二叉树
发表于:2024-12-10
字数统计:859 字
预计阅读3分钟
遍历
前序遍历
递归
js
/**
* @param {TreeNode} root
* @return {number[]}
*/
var preorderTraversal1 = function(root) {
const result = []
traverse(root)
return result
function traverse(node) {
// 中、左、右
if(!node) return
result.push(node.val)
traverse(node.left)
traverse(node.right)
}
};迭代
js
// 迭代,出栈处理拦截
var preorderTraversal2 = function(root) {
const result = [], stack = []
if(!root) return result
// 处理中结点,入栈:右、左
stack.push(root)
while(stack.length) {
const node = stack.pop()
if(!node) continue
result.push(node.val)
stack.push(node.right)
stack.push(node.left)
}
return result
};
// 迭代,入栈拦截
var preorderTraversal = function(root) {
const result = [], stack = []
if(!root) return result
// 处理中结点,入栈:右、左
stack.push(root)
while(stack.length) {
const node = stack.pop()
result.push(node.val)
if(node.right) stack.push(node.right)
if(node.left) stack.push(node.left)
}
return result
};中序遍历
递归
js
/**
* @param {TreeNode} root
* @return {number[]}
*/
var inorderTraversal1 = function(root) {
const result = []
traverse(root)
return result
function traverse(node) {
if(!node) return
// 左、中、右
traverse(node.left)
result.push(node.val)
traverse(node.right)
}
};迭代
js
// 迭代,中序遍历
var inorderTraversal = function(root) {
const result = [], stack = []
let p = root
while(p || stack.length) {
// 到最左边地下,然后用栈调右指针
if(p) {
// 左
stack.push(p)
p = p.left
} else {
// 中、右
const node = stack.pop()
result.push(node.val)
p = node.right
}
}
return result
};后序遍历
递归
js
/**
* Definition for a binary tree node.
* function TreeNode(val, left, right) {
* this.val = (val===undefined ? 0 : val)
* this.left = (left===undefined ? null : left)
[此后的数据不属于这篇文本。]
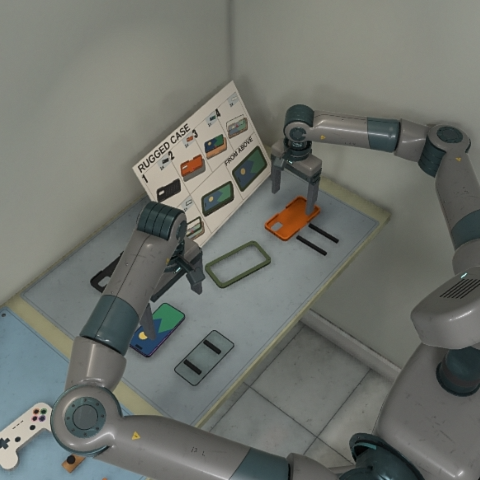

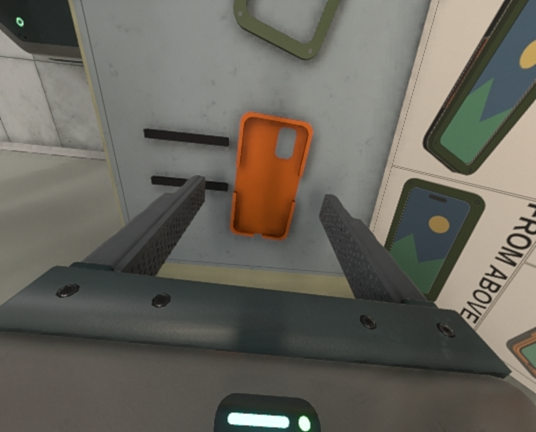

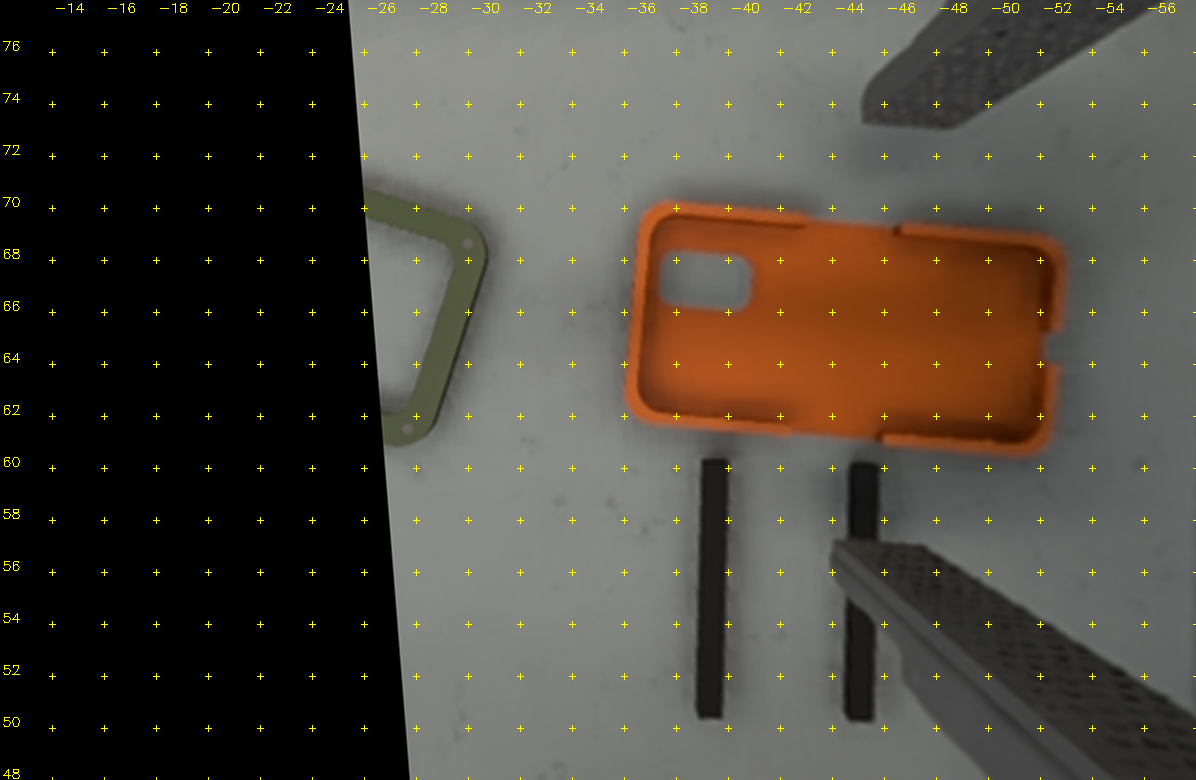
* this.right = (right===undefined ? null : right)
* }
*/
/**
* @param {TreeNode} root
* @return {number[]}
*/
var postorderTraversal1 = function(root) {
const result = []
traverse(root)
return result
function traverse(node) {
if(!node) return
// 左、右、中
traverse(node.left)
traverse(node.right)
result.push(node.val)
}
};迭代
js
// 迭代,出栈处理拦截
var postorderTraversal2 = function(root) {
const result = [], stack = []
if(!root) return result
// 处理中结点,入栈:左、右
stack.push(root)
while(stack.length) {
const node = stack.pop()
if(!node) continue
result.push(node.val)
stack.push(node.left)
stack.push(node.right)
}
return result.reverse()
};
var postorderTraversal = function(root) {
const result = [], stack = []
if(!root) return result
// 处理中结点,入栈:左、右
stack.push(root)
while(stack.length) {
const node = stack.pop()
result.push(node.val)
if(node.left) stack.push(node.left)
if(node.right) stack.push(node.right)
}
return result.reverse()
};层次遍历
js
/**
* Definition for a binary tree node.
* function TreeNode(val, left, right) {
* this.val = (val===undefined ? 0 : val)
* this.left = (left===undefined ? null : left)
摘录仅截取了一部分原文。